The Ballot Initiative Strategy Center has unveiled a new ad highlighting the fact that between 1997 and 2006, anti-affirmative action gadfly Ward Connerly has "lined his own pockets with over $7.6 million from his two tax exempt non-profit organizations; American Civil Rights Institute and the American Civil Rights Coalition."
The BISC points to this recent article on Connerly from The American Conservative that sums up his career by explaining that while "his activism is not entirely cynical" he has somehow managed to acquire "wealth and fame for accomplishing nothing":
But don’t spend too much sympathy on Ward Connerly. The Right’s point man on affirmative action doesn’t need political successes to be a success. While his plans sputter and his former achievements are overturned, Connerly is still being handsomely rewarded. Once he received favored status from the conservative movement, his future was guaranteed. As an activist, Connerly has made millions opposing affirmative action. As a businessman and consultant, he has also made hundreds of thousands in large part because of it.
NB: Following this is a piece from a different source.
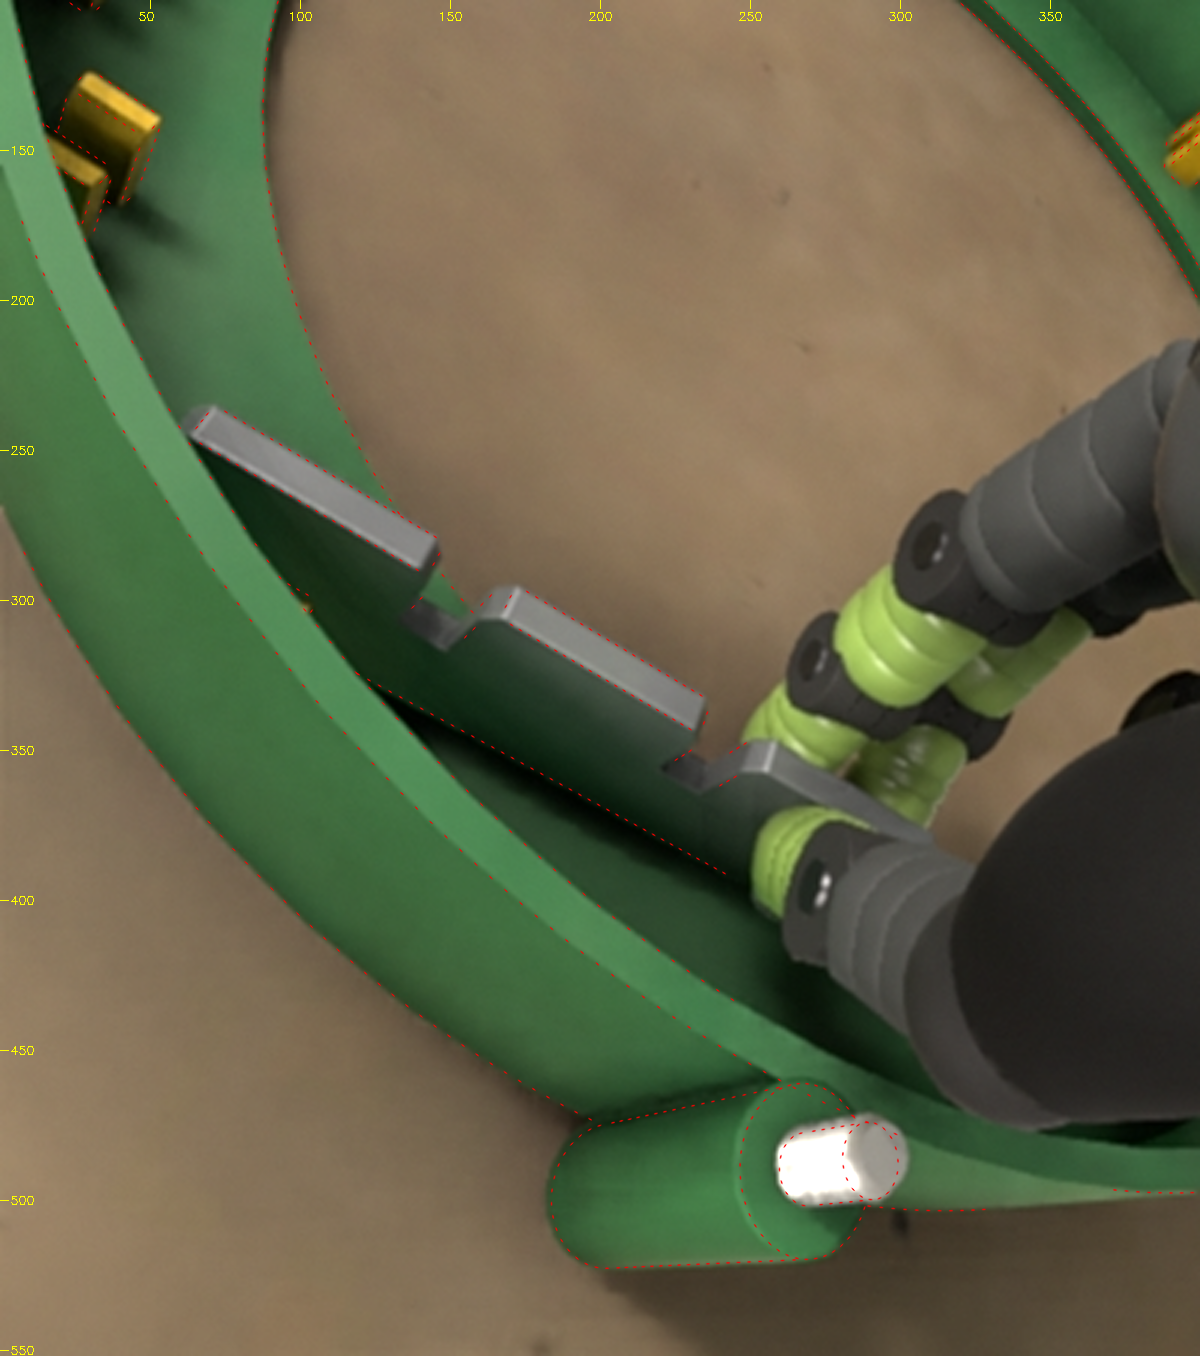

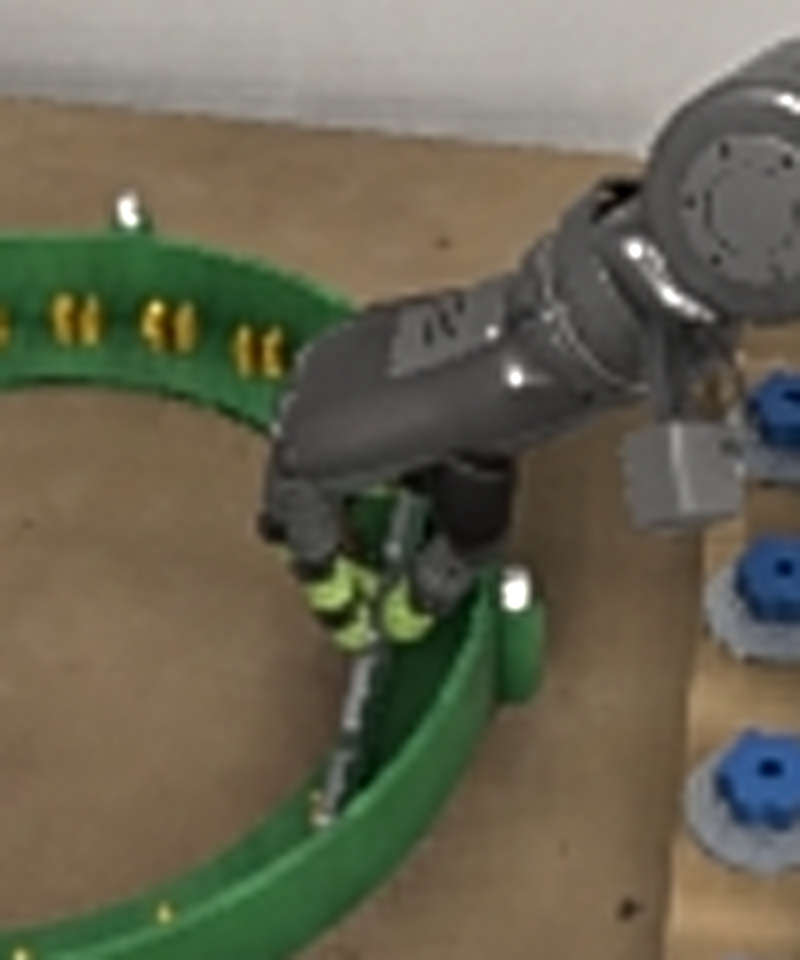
Between 1999 and 2005, Connerly’s nonprofits, the American Civil Rights Institute and the American Civil Rights Coalition, didn’t challenge a single affirmative-action law. Yet donations climbed to almost $2 million per year. The share that Connerly paid to himself, or to his private for-profit consulting firm, Connerly and Associates, also dramatically increased. In 1998, 22 percent of his nonprofits’ revenue was paid to Connerly in salary or to his firm. By 2001, Connerly’s salary and the fees charged by Connerly and Associates ate up 49 percent of the nonprofits’ combined revenue. Most of the money paid to the firm was listed on tax forms as “speaking fees.” In 2006, when Connerly took up a concrete goal in political activism—ending Michigan’s affirmative-action policies—the cut of nonprofit revenue paid to him and his firm rose to 66 percent of total receipts, nearly $1.6 million.
Connerly’s nonprofits employ him for 30 hours a week and two others full time. The nonprofits then hire him from Connerly and Associates to make speeches. In 2003, ACRI and ACRC paid him $314,079 while he managed two people. By comparison, that year the National Action Network, which receives about $1 million in public funds, only paid Al Sharpton about $4,000. The Claremont Institute, a neoconservative think tank in California, paid its top executive $132,000, and its staff is 9 times the size of Connerly’s. The Heritage Foundation paid its president $292,000 to manage a staff of over 180. The primary financial responsibility that Ward Connerly had at his nonprofits that year was paying his firm over $400,000 for Ward Connerly the consultant, Ward Connerly the speaker, Ward Connerly the political maven—and occasionally a security detail to guard him.